Quinze ans après, les membres de Lynyrd Skynyrd semblent respecter la tradition des engueulades internes.

Comme si nous n’étions pas assez assommés par ce festival de six-cordes, « Backstreet crawler » (superbe morceau du dernier album) en remet une couche avec son final énervé. « Sweet home Alabama » annonce malheureusement la fin de cette soirée historique. Johnny hurle un vigoureux « Turn it up ! ». La salle sombre dans le délire et le passé renaît de ses cendres avec les solos du fabuleux Ed King.

Les musiciens se barrent en coulisses et le public trépigne pendant de longues minutes pour le rappel.

Moi, je ne suis pas inquiet car je sais qu’ils vont revenir pour « Free bird ».

Comme l’autre fois, Dale Krantz s’adresse à la foule. Elle nous remercie et déclare que Lynyrd

Skynyrd est remonté sur scène grâce à nous, les fans. Elle affirme que c’est Gary Rossington qui a insisté pour que Johnny Van Zant chante les paroles de « Free bird ».

Elle nomme les victimes du crash et, bien entendu, la salle explose au nom de Ronnie Van Zant. Á ce moment, Johnny s’agenouille et lâche quelques larmes (l’émotion et le bourbon font rarement bon ménage). Dale Krantz rappelle que c’est l’anniversaire de Johnny et le public entonne allégrement « Happy birthday to you ».

Johnny nous demande quelle chanson nous voulons entendre et nous gueulons « Free bird » comme un seul homme.

Et c’est reparti pour la sublime intro de piano, la slide majestueuse de Gary et la folie finale! Quand

le morceau s’emballe pour la cavalcade de guitares, Johnny balance le contenu de son gobelet sur le milieu du premier rang et touche quelques mains avant de quitter la scène. Je crois rêver ! J’ai été baptisé au bourbon par Johnny Van Zant et j’ai pu lui serrer la paluche ! Démentiel ! Décidément, j’ai vraiment bien fait d’assister aux deux concerts.

Comme l’autre soir, le public est submergé par la déferlante de notes et transporté par la montée en puissance d’un final survolté.

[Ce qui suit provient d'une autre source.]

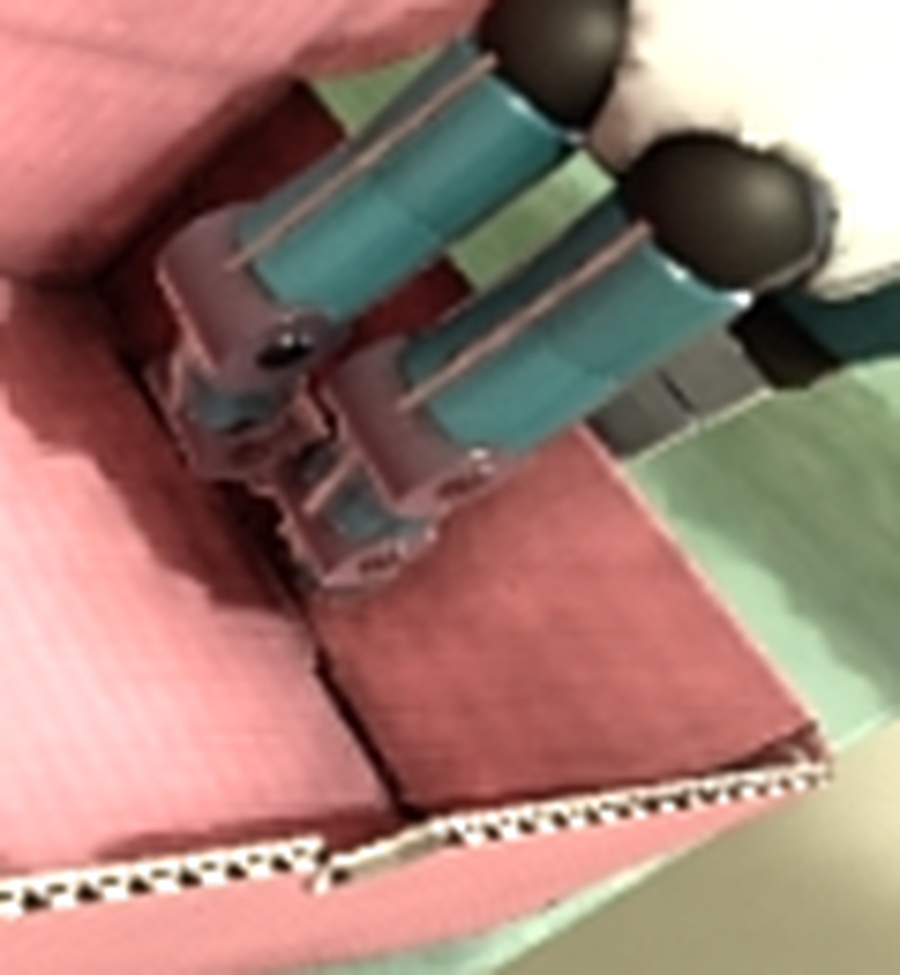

Et moi, je suis juste devant et je n’en perds pas une miette ! « Free bird » terminé, les musiciens nous saluent en souriant. Ils ont l’air heureux. Les spectateurs le sont tout autant. Lynyrd Skynyrd a respecté la tradition en jouant les anciens morceaux mais s’est aussi révélé comme une formation à part entière avec des nouveaux titres efficaces. Voilà une prestation qui restera dans les mémoires.

Moi, j’ai du mal à redescendre. Je rentre chez moi, la tête ailleurs. Je me remémore les temps forts du spectacle : les morceaux différents par rapport au premier soir, le talent d’Ed King et ses prises de bec avec Gary Rossington, le baptême au Jack Daniel’s et la poignée de main avec Johnny Van Zant. J’ai revu Lynyrd Skynyrd pour la deuxième fois. Mon rêve s’est réalisé. Quelle soirée ! Une de celle dont on peut dire avec fierté « J’y étais ! ».

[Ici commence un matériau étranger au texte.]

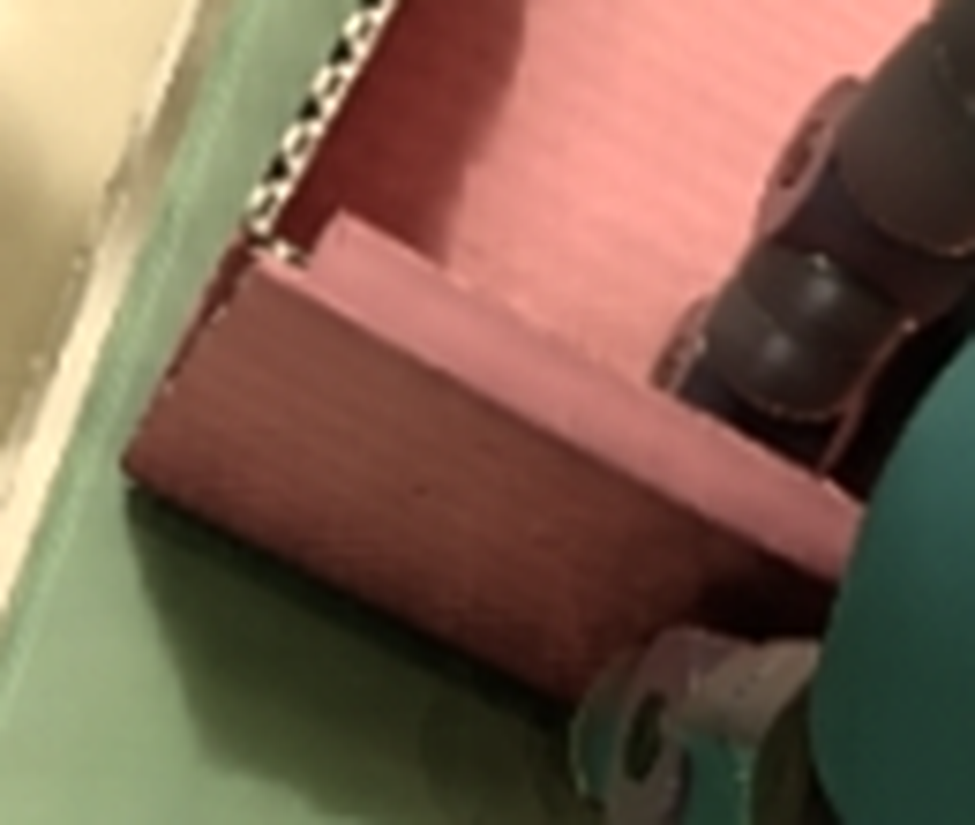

Par la suite, je suis toujours resté fidèle à ce bon vieux combo de Jacksonville. J’ai vu Lynyrd Skynyrd à chacun de ses passages à Paris et avec ses différentes variations de personnel. Mais aucun de ces shows n’a jamais égalé ces deux concerts de février 1992 où j’ai eu l’immense bonheur de voir ce groupe mythique dans sa version la plus proche de celle d’origine.

Ma jeunesse s’est envolée mais malgré le temps qui passe, ce souvenir me procure toujours autant d’émotion et de joie plus de vingt six ans après.